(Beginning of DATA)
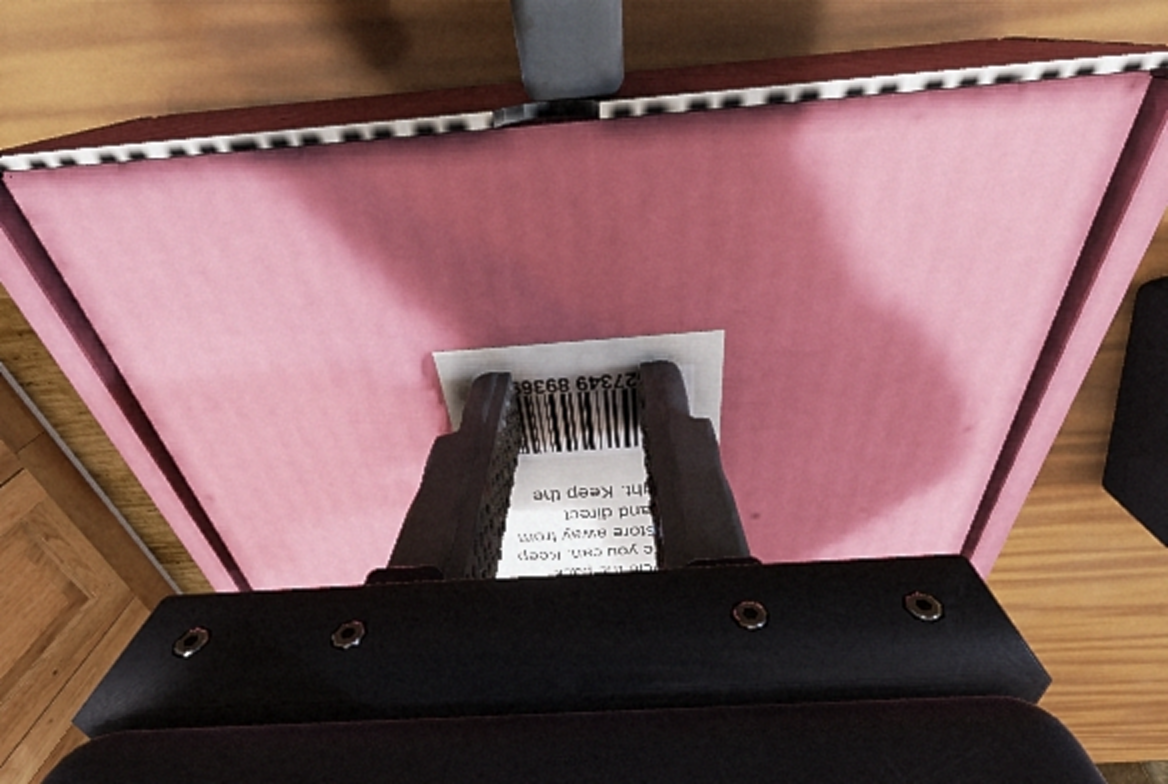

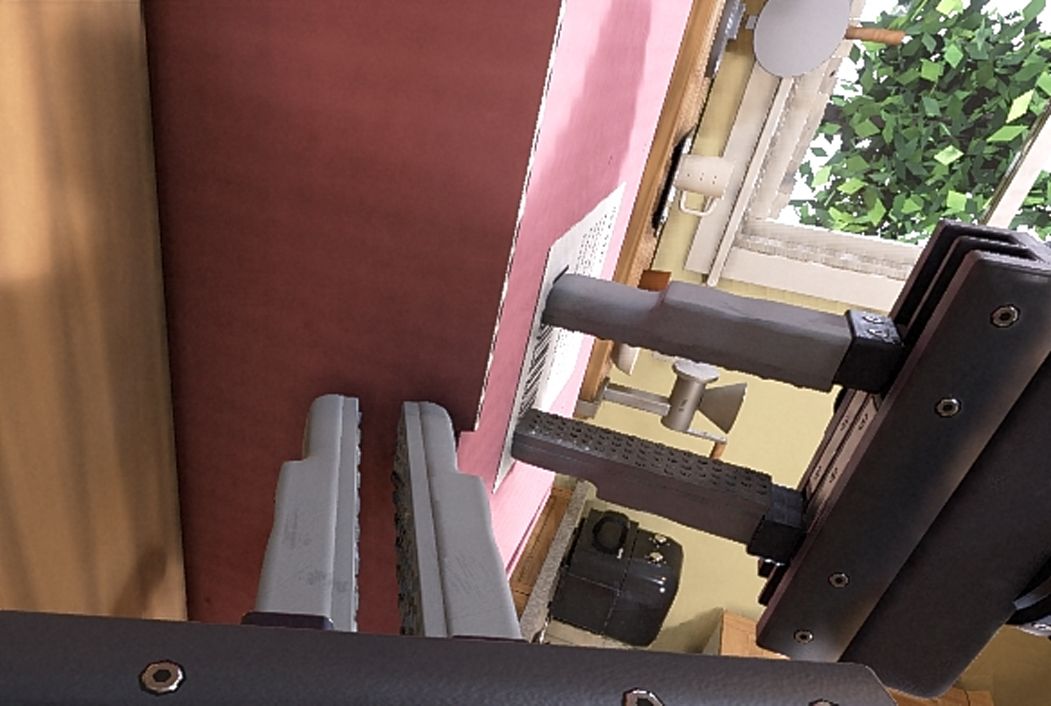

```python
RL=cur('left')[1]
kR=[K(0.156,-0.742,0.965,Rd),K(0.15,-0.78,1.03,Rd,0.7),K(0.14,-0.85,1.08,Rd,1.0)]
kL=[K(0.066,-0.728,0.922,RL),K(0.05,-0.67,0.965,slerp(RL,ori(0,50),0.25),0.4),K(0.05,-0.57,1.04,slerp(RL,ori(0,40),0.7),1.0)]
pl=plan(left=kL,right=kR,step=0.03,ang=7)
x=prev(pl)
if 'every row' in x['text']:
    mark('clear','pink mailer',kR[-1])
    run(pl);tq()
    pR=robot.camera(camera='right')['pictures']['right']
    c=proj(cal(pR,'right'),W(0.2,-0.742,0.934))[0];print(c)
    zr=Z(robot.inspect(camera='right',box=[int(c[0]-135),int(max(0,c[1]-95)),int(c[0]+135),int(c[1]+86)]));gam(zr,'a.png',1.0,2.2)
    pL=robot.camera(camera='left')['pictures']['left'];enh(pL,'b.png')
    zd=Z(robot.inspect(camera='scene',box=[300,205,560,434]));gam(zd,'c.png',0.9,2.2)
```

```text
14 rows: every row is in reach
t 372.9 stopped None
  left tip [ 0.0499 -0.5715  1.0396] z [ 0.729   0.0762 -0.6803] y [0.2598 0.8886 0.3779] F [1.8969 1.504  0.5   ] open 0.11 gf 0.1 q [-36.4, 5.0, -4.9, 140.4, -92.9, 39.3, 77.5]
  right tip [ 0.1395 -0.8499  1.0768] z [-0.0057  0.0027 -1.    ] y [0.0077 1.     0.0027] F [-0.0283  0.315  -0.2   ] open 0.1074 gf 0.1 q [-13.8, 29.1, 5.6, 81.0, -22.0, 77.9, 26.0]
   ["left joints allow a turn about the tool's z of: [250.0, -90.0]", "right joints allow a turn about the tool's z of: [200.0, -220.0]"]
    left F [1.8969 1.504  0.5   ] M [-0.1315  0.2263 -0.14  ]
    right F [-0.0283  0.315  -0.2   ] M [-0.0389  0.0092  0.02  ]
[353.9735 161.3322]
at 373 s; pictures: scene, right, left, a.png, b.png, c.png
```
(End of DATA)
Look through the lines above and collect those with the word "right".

pl=plan(left=kL,right=kR,step=0.03,ang=7)
    pR=robot.camera(camera='right')['pictures']['right']
    c=proj(cal(pR,'right'),W(0.2,-0.742,0.934))[0];print(c)
    zr=Z(robot.inspect(camera='right',box=[int(c[0]-135),int(max(0,c[1]-95)),int(c[0]+135),int(c[1]+86)]));gam(zr,'a.png',1.0,2.2)
  right tip [ 0.1395 -0.8499  1.0768] z [-0.0057  0.0027 -1.    ] y [0.0077 1.     0.0027] F [-0.0283  0.315  -0.2   ] open 0.1074 gf 0.1 q [-13.8, 29.1, 5.6, 81.0, -22.0, 77.9, 26.0]
   ["left joints allow a turn about the tool's z of: [250.0, -90.0]", "right joints allow a turn about the tool's z of: [200.0, -220.0]"]
    right F [-0.0283  0.315  -0.2   ] M [-0.0389  0.0092  0.02  ]
at 373 s; pictures: scene, right, left, a.png, b.png, c.png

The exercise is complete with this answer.